Golden cross vs. death cross - What's the difference?
How to trade with golden cross and death cross
Closing
Introduction
When talking about technical analysis, there are many types of chart patterns. We've covered them in our Beginner's Guide to Classic Chart Patterns, and 12 Popular Candlestick Patterns in Technical Analysis. However, there are many other patterns that are useful for day traders, swing traders, or long-term investors. There is also a golden cross and a death cross.
Before we dive into the golden cross and death cross, we need to understand what a moving average (MA) is. In short, MA is a line plotted on a price chart that measures the average price of an asset for a certain time period. For example, a 200-day moving average will measure the average price of an asset in the last 200 days. If you want to read more about moving averages, check out Moving Averages Explained.
So, what are golden crosses and death crosses, and how do traders use them in their trading strategies?
What is a golden cross?
A golden cross (or golden crossover) is a chart pattern that occurs when a short-term moving average crosses above a long-term moving average. Typically, the 50-day MA is used as a short-term average, and the 200-day MA is used as a long-term average. However, this is not the only way to describe the golden crossover. It can occur on any time frame, the basic idea is that the short term average crosses the long term average.
Usually, the golden cross occurs in three phases:
The short-term MA is below the long-term MA during a downtrend.
The trend reverses, and the short-term MA crosses above the long-term MA.
An uptrend starts where the short-term MA remains above the long-term MA.

Golden cross signals Bitcoin's new uptrend.
In many cases, a golden cross can be considered a bullish signal. How could that be? The idea is simple. We know that moving average measures the average price of an asset over a planned duration. In this case, when the short-term MA is below the long-term MA, it means that the short-term price action is bearish compared to the long-term price action.
Now, what happens when the short-term average crosses above the long-term average? The short-term average price is higher than the long-term average price. This indicates a potential shift in the direction of the market trend, and this is why the golden cross is considered bullish.
In the conventional interpretation, the golden cross is a crossing of the 50-day MA above the 200-day MA. However, the general idea behind the golden cross is that the short-term moving average crosses above the long-term moving average. In this sense, we can also have golden crosses that occur on other time frames (15 minutes, 1 hour, 4 hours, etc.). However, signals on higher time frames tend to be more reliable than signals on lower time frames.

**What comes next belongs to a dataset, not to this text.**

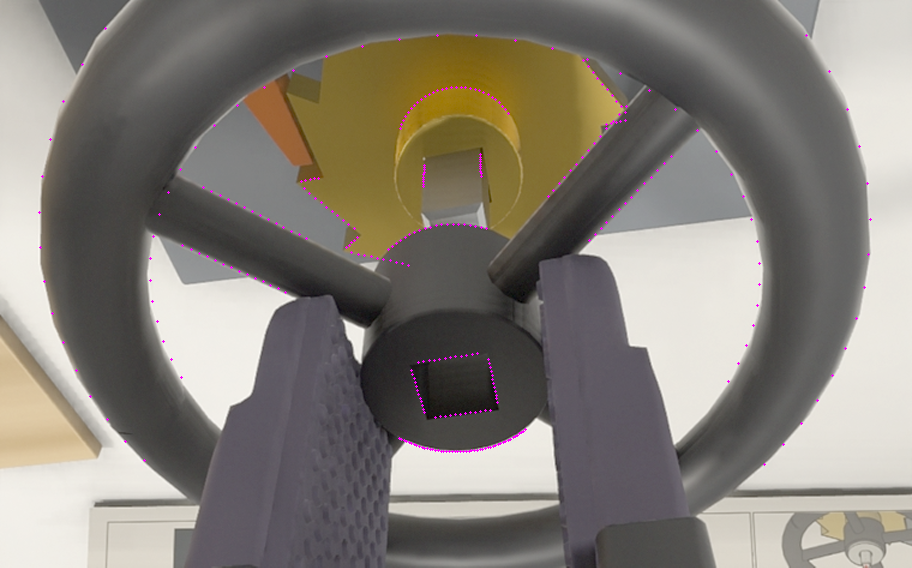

So far, we have seen the golden cross with the so-called simple moving average (SMA). However, there is another popular way to calculate moving averages, called the exponential moving average (EMA). Uses a different formula, giving more emphasis to more recent price action.
EMA can also be used to look for bullish and bearish crossovers, including golden crosses. Because the EMA reacts more quickly to recent price movements, the resulting crossover signals may be less reliable and provide more false signals. Even so, EMA crossovers are popular among traders as a tool for identifying trend reversals.
What is a death cross?
The death cross is basically the opposite of the golden cross. This is a chart pattern where the short-term MA crosses below the long-term MA. For example, the 50-day MA crosses below the 200-day MA. Thus, a death cross is usually considered a bearish signal.

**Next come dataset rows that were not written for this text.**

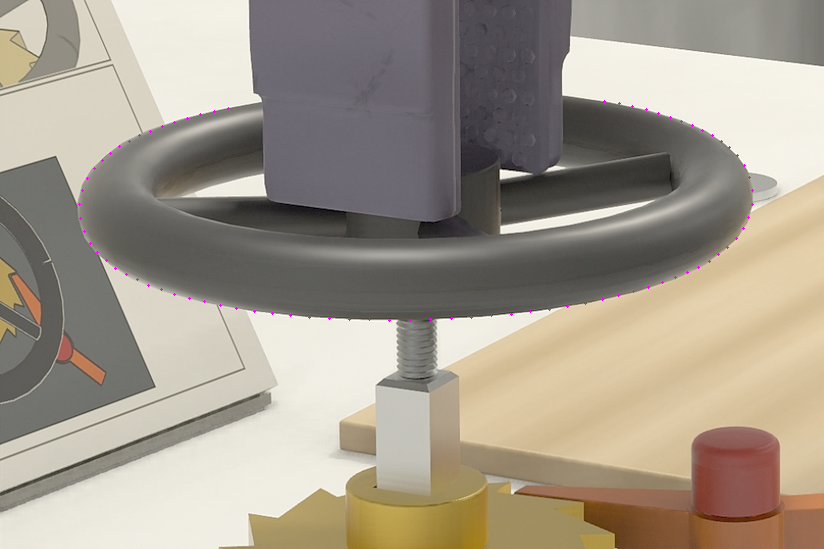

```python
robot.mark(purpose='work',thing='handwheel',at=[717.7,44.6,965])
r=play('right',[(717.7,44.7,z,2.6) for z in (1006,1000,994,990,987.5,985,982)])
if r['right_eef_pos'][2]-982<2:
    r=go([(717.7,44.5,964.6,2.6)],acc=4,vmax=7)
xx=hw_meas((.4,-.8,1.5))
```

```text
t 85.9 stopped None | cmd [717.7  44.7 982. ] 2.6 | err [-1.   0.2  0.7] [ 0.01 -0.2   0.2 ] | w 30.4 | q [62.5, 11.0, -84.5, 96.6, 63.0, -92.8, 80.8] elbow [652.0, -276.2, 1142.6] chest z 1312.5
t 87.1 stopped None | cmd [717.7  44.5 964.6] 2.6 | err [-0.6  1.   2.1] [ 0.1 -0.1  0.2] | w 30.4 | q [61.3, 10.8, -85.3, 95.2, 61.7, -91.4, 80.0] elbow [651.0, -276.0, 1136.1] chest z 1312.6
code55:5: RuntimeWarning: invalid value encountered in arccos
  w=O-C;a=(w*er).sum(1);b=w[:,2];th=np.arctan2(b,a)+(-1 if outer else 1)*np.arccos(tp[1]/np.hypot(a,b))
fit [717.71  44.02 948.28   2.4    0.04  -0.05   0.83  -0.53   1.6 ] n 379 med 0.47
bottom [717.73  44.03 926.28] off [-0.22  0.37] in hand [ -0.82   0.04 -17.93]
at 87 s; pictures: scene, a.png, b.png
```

Typically, death cross occurs in three phases:
The short-term MA is above the long-term MA during an uptrend.
The trend reverses, and the short-term MA crosses below the long-term MA.
A downtrend starts when the short-term MA remains below the long-term MA.

Death cross confirms Bitcoin downtrend.
Now that we understand what a golden cross is, it's pretty easy to understand why a death cross is a bearish signal. The short-term average crossed below the long-term average, indicating a bearish outlook in the market.
Death crosses have given bearish signals before major economic crashes in history, such as in 1929 or 2008. However, they may also give false signals, for example, in 2016.

False SPX crossover death signal in 2016.
As you can see in the example, the market formed a death cross, only to continue the uptrend and form a golden cross shortly after.
Golden cross vs. death cross - What's the difference?
We've covered both, so the difference isn't hard to understand. The two are essentially at odds with each other. The golden cross can be considered a bullish signal, while the death cross is a bearish signal.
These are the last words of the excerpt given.